Annan urges 11 key countries to ratify nuclear test ban treaty so it can take effect

Kofi Annan urged 11 key countries, including the United States, to ratify the nuclear test-ban treaty so it can finally take effect.

Opening a conference Wednesday to spur the treaty's entry into force, Secretary-General Annan said all countries should be gravely concerned that nine years after the treaty was opened for signatures, it still hasn't entered into force.

"The longer entry into force of the treaty is delayed, the greater the risk that someone, somewhere, will test nuclear weapons," he warned. "That would be a major setback for the cause of non-proliferation and disarmament."
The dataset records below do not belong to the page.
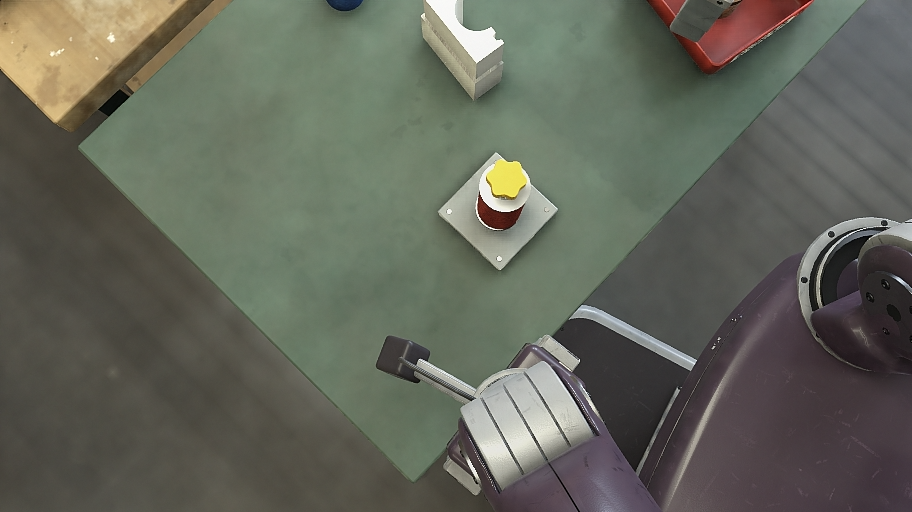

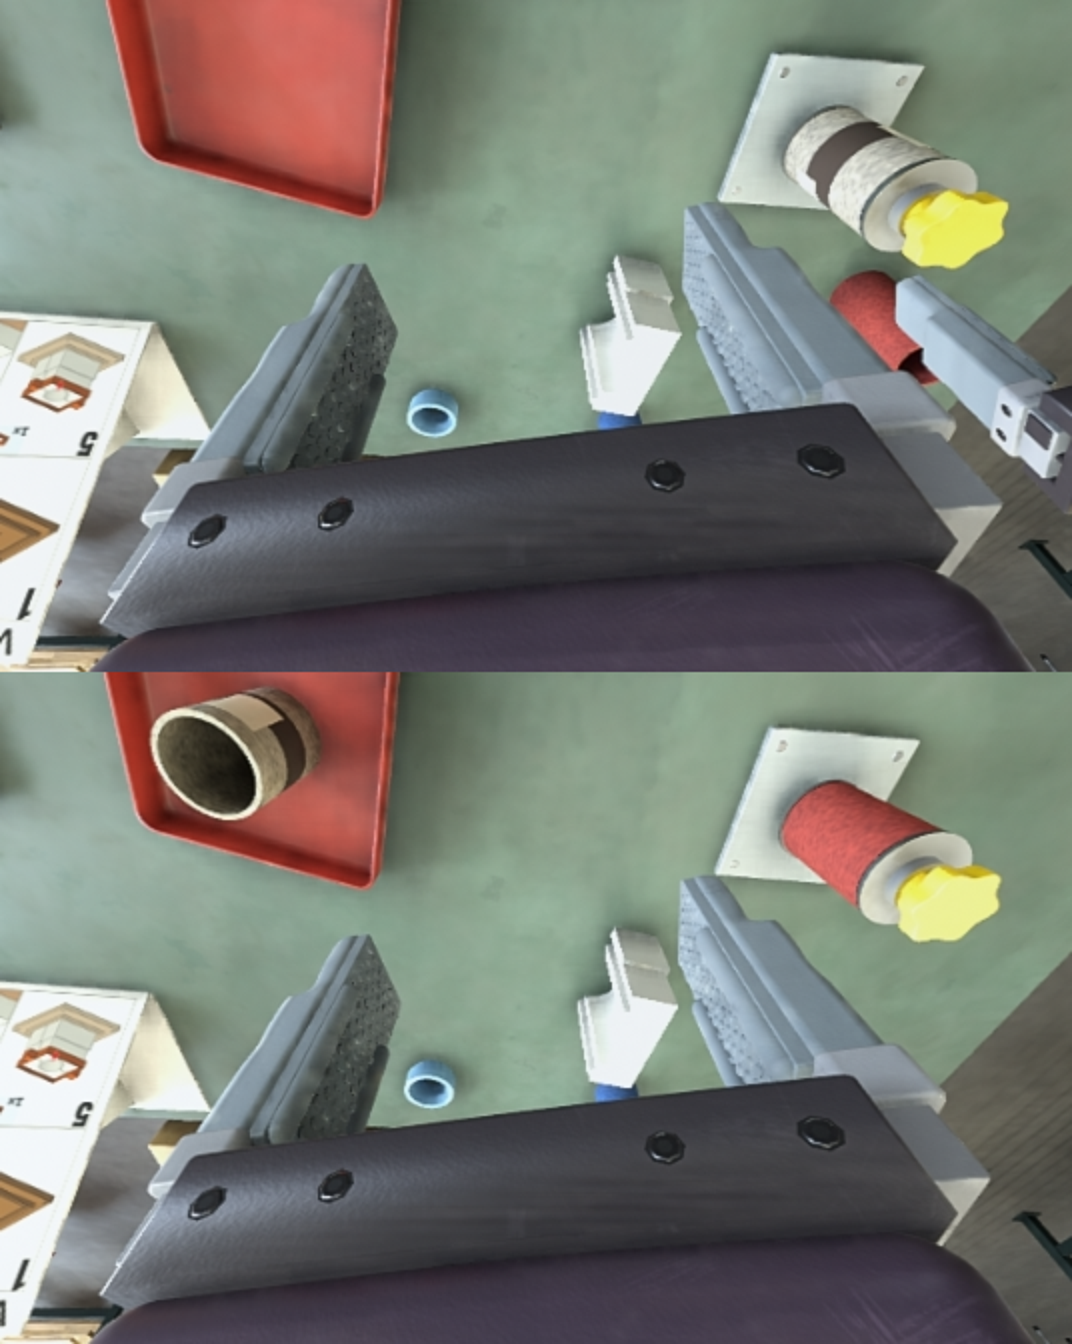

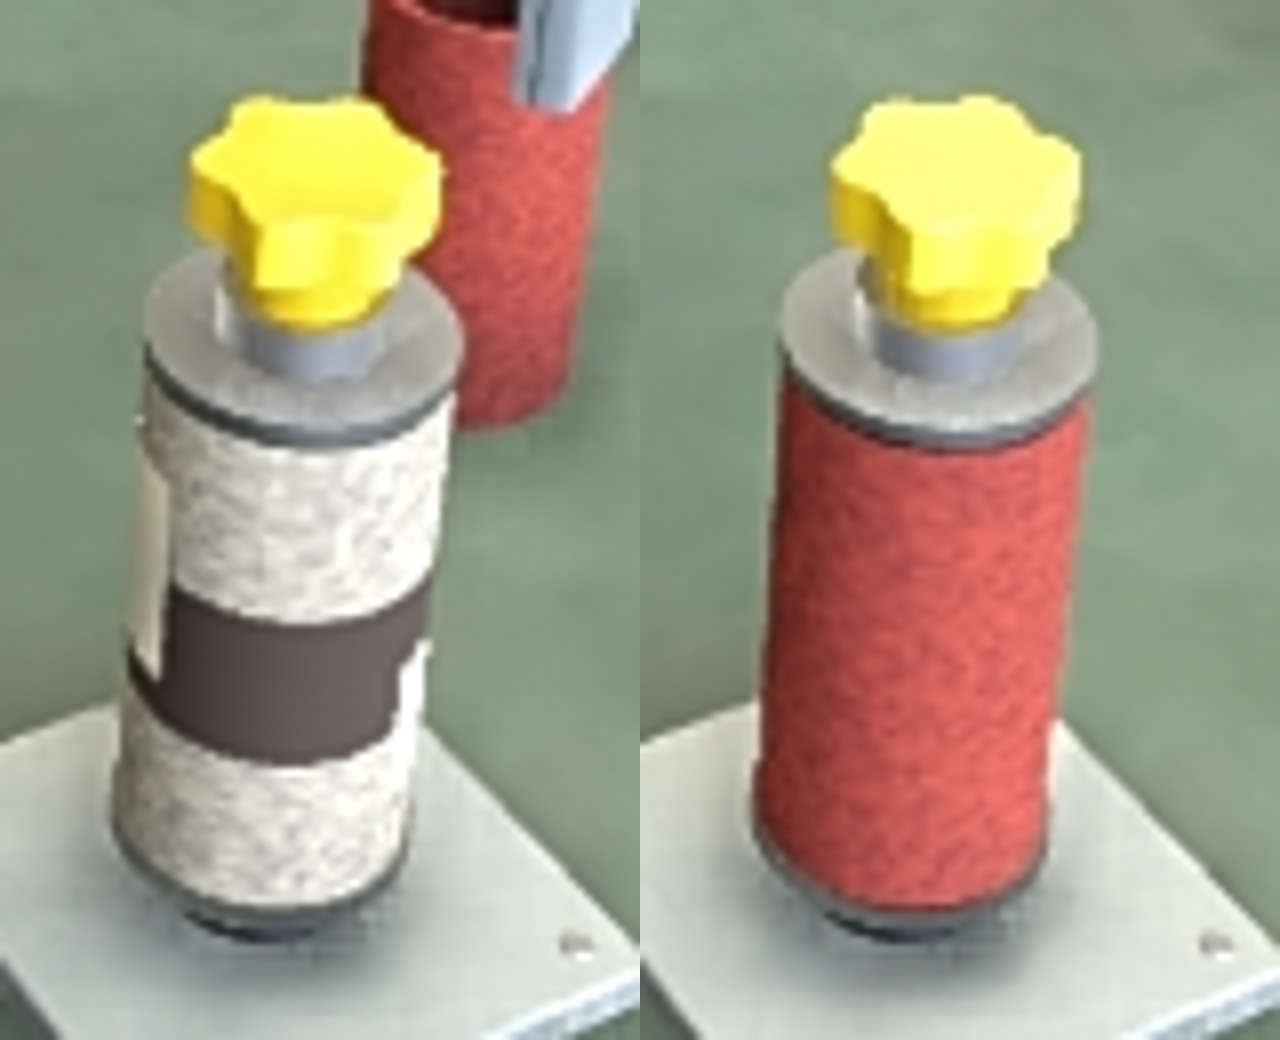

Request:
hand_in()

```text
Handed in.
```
Since the Comprehensive Nuclear Test Ban Treaty opened for signatures in September 1996, it has been signed by 175 countries and ratified by 123 countries.

But it will only take effect when 44 countries that participated in the Conference on Disarmament in 1996 and possessed nuclear research and power reactors have ratified it. To date, 33 of the 44 countries have ratified the treaty, but there seem little prospects of getting all 11 holdouts to change their positions.

The United States has signed the treaty, but it has not been ratified by the U.S. Senate. U.S. President George W. Bush's administration opposes it and is boycotting the three-day conference. Other countries that have refused to ratify the treaty include Pakistan, India, Israel and North Korea all of which are believed to have nuclear weapons.